Data sharing is when a company chooses to make the data they’ve collected available at a broader level. The sharing of information is a practice that has been done in the academic field for a long time, but it is also a widely-used practice in non-academic areas, like retail.
Data-sharing consists of four main parts: data collection, data preparation, and data analysis.
Data collection can be completed using interviews, questionnaires, polls, visual observations, tests, records and documents, and surveys, among other things. Some of these forms allow you to collect data more quickly than others. For example, standardized test responses are recorded using a computer or using a Scantron. Both of these enable the data to be collected and organized almost instantaneously. On the other hand, visual observations require you to extract the data you feel is relevant and input it manually.
Once data has been collected and entered into a data management system, it is time to prepare it. Data preparation “prepares” data for analysis by cleaning up and structuring it in a way that makes it usable. Data is entered into the system and cleaned during this step, which involves removing any empty responses, correcting any errors, and reformatting.
Data analysis is the process of taking prepared data and interpreting it, making that data usable. During data analysis, analysts inspect data, highlight trends, make predictions, and translate the data into usable information.
There are many reasons why an organization would choose to share its data. The three main reasons are collaboration, education, and the sharing of resources.
Using data to create partnerships with other companies or organizations can lead to better product development. For example, if a popular restaurant chain chooses to collaborate with a supermarket, that restaurant chain can use its market trends to expand its business into retail. This type of collaboration means both companies will profit in the end. The restaurant chain will see increased revenue through the grocery store chain, and the grocery store will be able to wield the restaurant’s popularity to boost their own profits.
Sharing data can also allow companies to show complete transparency concerning their business practices, revenues, and spending. Transparency can increase consumer confidence in the company and appease shareholders who hold a financial stake in the company.
The sharing of data and research is essential to many industries because it can increase the overall value of the data.
In for-profit industries, data from one company might be shared with another field to increase profits. For example, data mining from search engines can allow companies to target advertising and increase revenue.
Sharing data can increase innovation in the academic or science fields by widening the pool of experts studying the data. For example, when one pharmaceutical company develops a medication or vaccine, they might share their data and research with other agencies. Sharing in this way can also allow medications to be made available to broader swaths of the world.
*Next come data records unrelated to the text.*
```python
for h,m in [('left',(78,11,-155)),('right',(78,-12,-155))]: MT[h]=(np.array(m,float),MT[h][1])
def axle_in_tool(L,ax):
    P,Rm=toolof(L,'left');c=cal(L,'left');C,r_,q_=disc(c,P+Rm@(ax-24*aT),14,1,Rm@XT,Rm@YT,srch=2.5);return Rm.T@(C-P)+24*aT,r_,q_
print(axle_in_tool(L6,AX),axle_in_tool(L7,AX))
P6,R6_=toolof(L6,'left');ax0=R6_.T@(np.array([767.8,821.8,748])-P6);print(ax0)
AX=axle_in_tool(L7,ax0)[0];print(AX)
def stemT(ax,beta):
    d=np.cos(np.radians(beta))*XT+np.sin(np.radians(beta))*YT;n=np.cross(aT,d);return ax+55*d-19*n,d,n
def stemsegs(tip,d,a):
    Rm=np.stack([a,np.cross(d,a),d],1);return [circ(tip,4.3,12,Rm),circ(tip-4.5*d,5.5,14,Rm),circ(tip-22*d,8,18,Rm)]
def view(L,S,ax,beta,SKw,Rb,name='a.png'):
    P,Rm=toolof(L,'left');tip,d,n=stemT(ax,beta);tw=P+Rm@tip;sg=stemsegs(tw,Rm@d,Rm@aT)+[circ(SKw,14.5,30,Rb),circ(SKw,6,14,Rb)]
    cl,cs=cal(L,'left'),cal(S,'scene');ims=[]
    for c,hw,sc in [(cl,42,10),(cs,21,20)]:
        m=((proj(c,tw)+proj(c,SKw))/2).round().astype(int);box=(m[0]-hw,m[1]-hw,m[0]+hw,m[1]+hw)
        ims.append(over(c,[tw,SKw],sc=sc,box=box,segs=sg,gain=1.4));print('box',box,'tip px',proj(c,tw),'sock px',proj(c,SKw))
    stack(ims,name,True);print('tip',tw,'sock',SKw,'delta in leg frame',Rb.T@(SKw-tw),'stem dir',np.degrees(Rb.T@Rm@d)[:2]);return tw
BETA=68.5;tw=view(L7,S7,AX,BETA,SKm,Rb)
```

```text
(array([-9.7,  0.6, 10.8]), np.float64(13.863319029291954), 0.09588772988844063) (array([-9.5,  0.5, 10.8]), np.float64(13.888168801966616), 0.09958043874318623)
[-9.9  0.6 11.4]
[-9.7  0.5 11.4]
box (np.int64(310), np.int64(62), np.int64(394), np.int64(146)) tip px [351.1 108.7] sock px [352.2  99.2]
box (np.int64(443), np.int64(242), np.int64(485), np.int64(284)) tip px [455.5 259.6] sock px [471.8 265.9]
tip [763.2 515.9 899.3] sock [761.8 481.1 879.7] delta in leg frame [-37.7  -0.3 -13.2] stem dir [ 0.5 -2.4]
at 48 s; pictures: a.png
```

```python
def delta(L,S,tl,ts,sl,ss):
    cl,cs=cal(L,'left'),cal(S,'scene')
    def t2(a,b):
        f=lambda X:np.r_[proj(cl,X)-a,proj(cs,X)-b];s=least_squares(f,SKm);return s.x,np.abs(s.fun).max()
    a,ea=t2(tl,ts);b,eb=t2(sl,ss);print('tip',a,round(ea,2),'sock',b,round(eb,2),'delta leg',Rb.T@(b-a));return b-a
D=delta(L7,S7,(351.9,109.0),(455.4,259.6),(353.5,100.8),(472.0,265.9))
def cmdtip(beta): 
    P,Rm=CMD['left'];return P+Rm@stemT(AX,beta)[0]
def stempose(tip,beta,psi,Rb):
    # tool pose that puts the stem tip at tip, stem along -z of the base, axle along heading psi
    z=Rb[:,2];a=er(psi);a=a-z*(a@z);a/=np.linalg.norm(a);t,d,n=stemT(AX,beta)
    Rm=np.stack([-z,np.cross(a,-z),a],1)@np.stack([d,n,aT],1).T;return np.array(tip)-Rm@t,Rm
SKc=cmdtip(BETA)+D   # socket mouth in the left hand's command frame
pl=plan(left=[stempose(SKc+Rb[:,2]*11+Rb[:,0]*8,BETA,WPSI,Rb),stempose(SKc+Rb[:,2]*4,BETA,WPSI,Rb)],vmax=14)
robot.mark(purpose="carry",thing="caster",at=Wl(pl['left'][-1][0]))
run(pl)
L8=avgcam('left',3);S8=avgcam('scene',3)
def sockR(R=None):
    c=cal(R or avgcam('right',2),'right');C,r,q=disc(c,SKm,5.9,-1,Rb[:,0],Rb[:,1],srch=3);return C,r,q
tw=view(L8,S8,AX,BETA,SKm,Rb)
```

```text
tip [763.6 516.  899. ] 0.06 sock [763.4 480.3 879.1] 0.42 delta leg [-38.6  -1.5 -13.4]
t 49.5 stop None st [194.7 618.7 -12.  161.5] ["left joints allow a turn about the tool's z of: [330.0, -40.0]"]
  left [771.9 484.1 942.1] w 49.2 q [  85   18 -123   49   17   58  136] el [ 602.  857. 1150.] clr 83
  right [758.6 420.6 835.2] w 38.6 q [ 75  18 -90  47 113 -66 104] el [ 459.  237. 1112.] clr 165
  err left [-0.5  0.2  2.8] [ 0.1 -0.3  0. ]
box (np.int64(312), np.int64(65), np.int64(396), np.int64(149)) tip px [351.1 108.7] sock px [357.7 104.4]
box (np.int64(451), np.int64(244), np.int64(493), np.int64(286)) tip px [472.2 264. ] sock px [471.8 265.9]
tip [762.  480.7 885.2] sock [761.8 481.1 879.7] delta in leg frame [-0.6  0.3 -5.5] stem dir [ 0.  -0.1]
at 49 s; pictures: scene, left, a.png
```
Selling or auctioning data to other companies is one way to share data. For example, when a person visits a website, their activity can be sent to advertisers, who will then decide whether or not they want to make a bid to show that person targeted advertising.
When one company hires another company to perform a service, that service provider then gains access to all of the company’s data. For example, if a website collects the DNA of users to reveal their heritage, that company will typically use a privately owned DNA laboratory to test the samples. When data is sent from the collection company to the testing company in the form of customer information, two organizations now have access to that set of data.
Data sharing can have many uses, making it essential for companies to understand how and why it should be shared. Being able to broaden the scope of research, identify cross-market trends, and combine resources can benefit all parties involved.